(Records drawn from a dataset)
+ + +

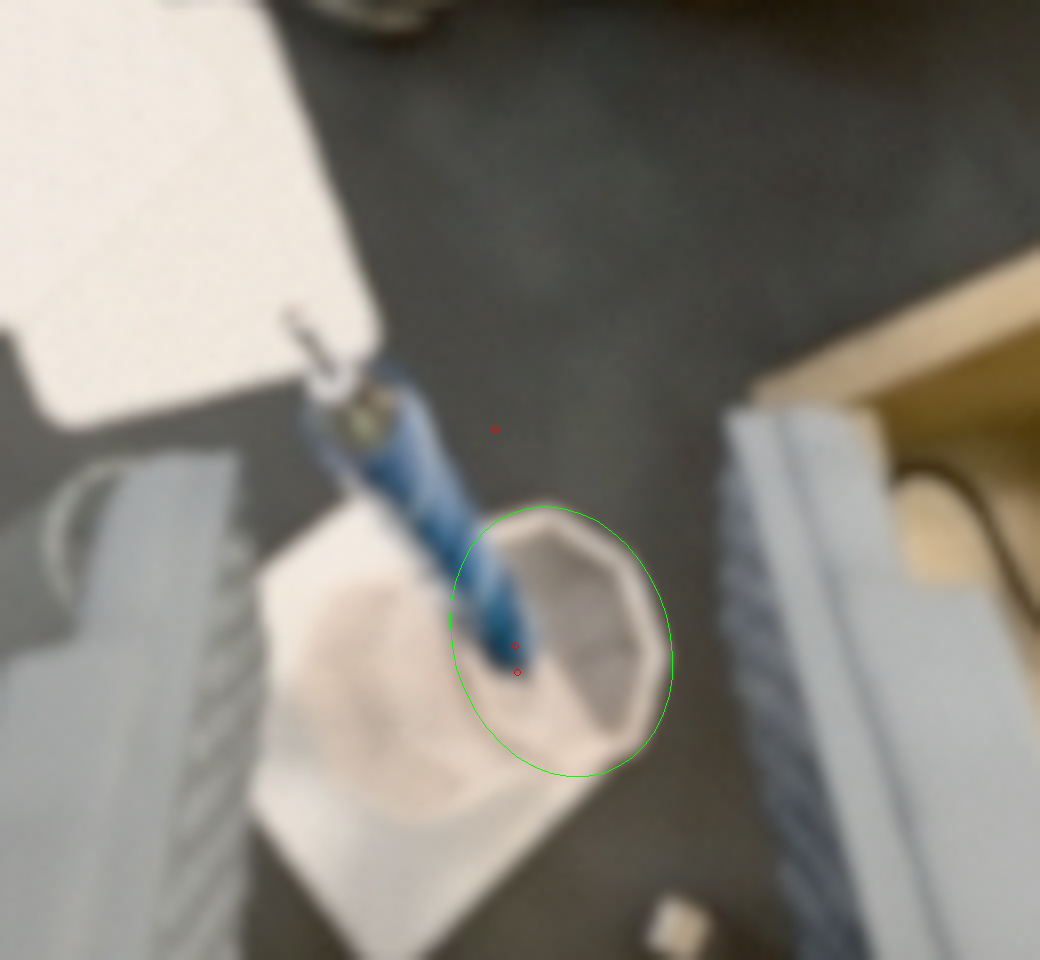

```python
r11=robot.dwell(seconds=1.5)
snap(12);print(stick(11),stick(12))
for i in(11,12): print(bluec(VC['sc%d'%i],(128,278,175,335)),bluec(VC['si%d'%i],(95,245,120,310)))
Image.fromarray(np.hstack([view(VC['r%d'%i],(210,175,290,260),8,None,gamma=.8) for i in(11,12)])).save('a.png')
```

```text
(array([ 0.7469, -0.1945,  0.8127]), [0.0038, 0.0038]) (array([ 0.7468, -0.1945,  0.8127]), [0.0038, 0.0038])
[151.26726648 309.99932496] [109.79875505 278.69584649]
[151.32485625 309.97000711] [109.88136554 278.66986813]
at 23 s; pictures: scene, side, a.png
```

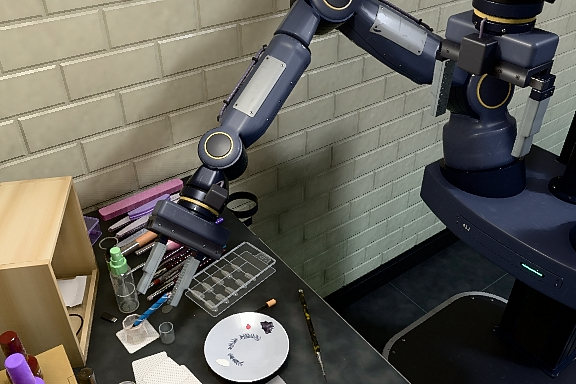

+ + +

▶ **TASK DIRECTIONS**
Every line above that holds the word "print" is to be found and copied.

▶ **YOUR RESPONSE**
snap(12);print(stick(11),stick(12))
for i in(11,12): print(bluec(VC['sc%d'%i],(128,278,175,335)),bluec(VC['si%d'%i],(95,245,120,310)))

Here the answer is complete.